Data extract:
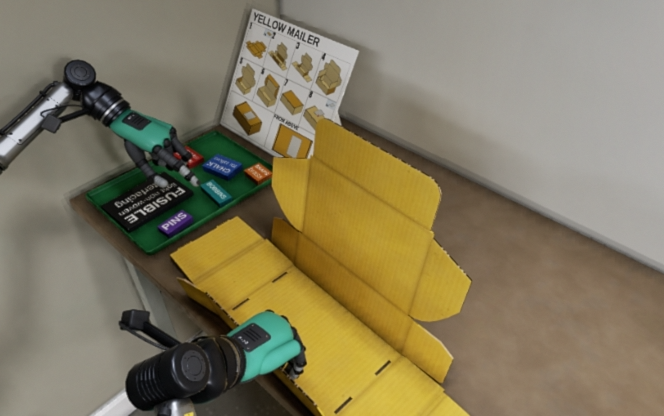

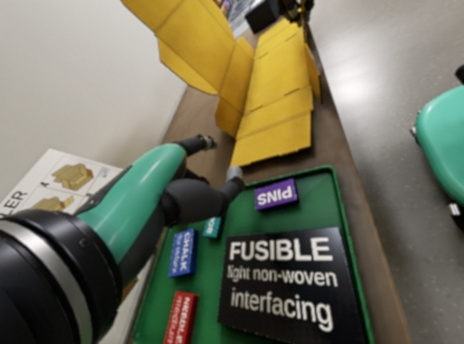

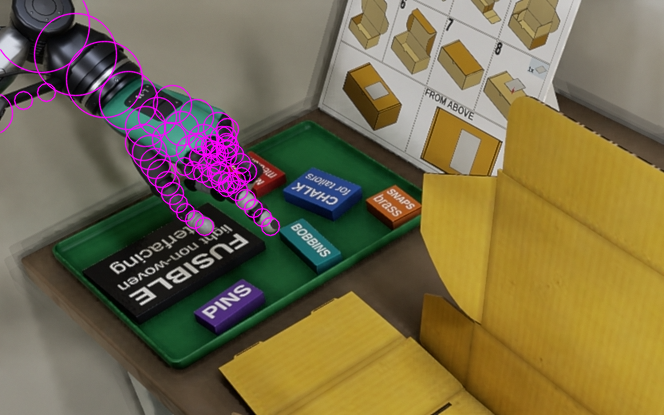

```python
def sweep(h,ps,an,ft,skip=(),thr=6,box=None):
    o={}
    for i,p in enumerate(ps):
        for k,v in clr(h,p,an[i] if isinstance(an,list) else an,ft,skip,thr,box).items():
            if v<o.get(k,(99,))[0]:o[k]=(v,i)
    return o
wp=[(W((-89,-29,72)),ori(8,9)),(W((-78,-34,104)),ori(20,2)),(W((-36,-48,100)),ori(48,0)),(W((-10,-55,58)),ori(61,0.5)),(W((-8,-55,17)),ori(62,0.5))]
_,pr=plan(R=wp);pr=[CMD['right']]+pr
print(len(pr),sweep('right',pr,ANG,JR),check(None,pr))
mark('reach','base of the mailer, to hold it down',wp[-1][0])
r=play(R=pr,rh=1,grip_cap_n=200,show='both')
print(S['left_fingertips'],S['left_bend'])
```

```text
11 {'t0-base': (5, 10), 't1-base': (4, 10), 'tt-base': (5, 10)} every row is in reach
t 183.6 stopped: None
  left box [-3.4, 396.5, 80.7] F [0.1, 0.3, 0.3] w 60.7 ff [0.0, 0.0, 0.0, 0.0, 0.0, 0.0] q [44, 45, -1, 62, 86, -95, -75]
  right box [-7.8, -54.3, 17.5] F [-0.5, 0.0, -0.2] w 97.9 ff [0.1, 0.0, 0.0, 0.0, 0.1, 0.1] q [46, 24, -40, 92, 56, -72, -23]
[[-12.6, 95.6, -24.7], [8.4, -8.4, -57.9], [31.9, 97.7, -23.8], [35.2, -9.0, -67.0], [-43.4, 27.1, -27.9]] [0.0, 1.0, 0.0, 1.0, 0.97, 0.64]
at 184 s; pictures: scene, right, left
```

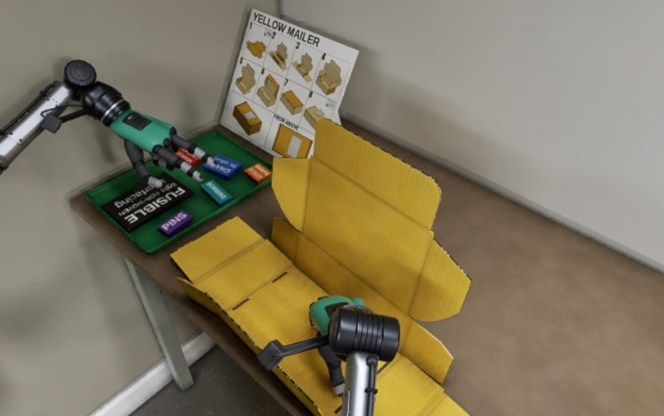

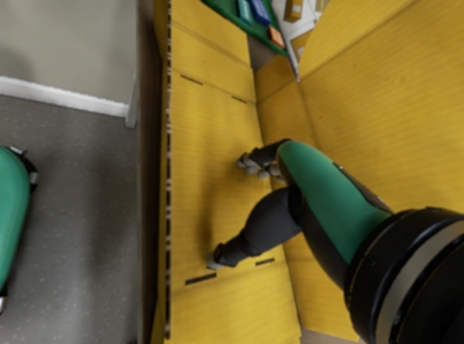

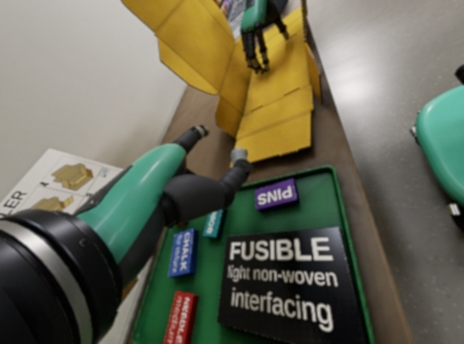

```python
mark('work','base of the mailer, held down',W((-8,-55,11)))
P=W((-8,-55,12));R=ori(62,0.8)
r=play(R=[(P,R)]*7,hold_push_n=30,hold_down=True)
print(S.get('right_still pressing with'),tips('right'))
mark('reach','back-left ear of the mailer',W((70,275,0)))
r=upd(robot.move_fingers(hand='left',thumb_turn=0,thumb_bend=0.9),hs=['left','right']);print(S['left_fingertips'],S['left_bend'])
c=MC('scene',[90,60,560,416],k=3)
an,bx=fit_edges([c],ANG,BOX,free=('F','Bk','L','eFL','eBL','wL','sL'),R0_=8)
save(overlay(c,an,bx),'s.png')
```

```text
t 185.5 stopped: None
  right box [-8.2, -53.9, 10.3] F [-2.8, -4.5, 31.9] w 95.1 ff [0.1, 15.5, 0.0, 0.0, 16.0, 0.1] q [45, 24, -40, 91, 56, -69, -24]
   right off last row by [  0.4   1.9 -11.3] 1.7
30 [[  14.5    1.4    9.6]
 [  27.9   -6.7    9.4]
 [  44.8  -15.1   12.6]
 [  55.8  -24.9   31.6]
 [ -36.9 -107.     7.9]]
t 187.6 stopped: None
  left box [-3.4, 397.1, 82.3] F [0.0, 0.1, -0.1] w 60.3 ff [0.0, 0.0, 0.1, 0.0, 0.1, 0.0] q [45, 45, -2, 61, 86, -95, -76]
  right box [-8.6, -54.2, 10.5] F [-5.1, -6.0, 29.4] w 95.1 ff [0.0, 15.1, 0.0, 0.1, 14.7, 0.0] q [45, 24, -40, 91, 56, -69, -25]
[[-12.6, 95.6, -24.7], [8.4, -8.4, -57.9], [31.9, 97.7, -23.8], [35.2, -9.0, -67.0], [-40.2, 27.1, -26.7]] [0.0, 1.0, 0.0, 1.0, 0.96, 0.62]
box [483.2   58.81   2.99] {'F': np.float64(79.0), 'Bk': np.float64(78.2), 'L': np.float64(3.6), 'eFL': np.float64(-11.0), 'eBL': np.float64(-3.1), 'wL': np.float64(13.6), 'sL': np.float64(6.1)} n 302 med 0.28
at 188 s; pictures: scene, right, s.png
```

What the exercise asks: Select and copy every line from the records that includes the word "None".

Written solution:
def sweep(h,ps,an,ft,skip=(),thr=6,box=None):
print(len(pr),sweep('right',pr,ANG,JR),check(None,pr))
t 183.6 stopped: None
t 185.5 stopped: None
t 187.6 stopped: None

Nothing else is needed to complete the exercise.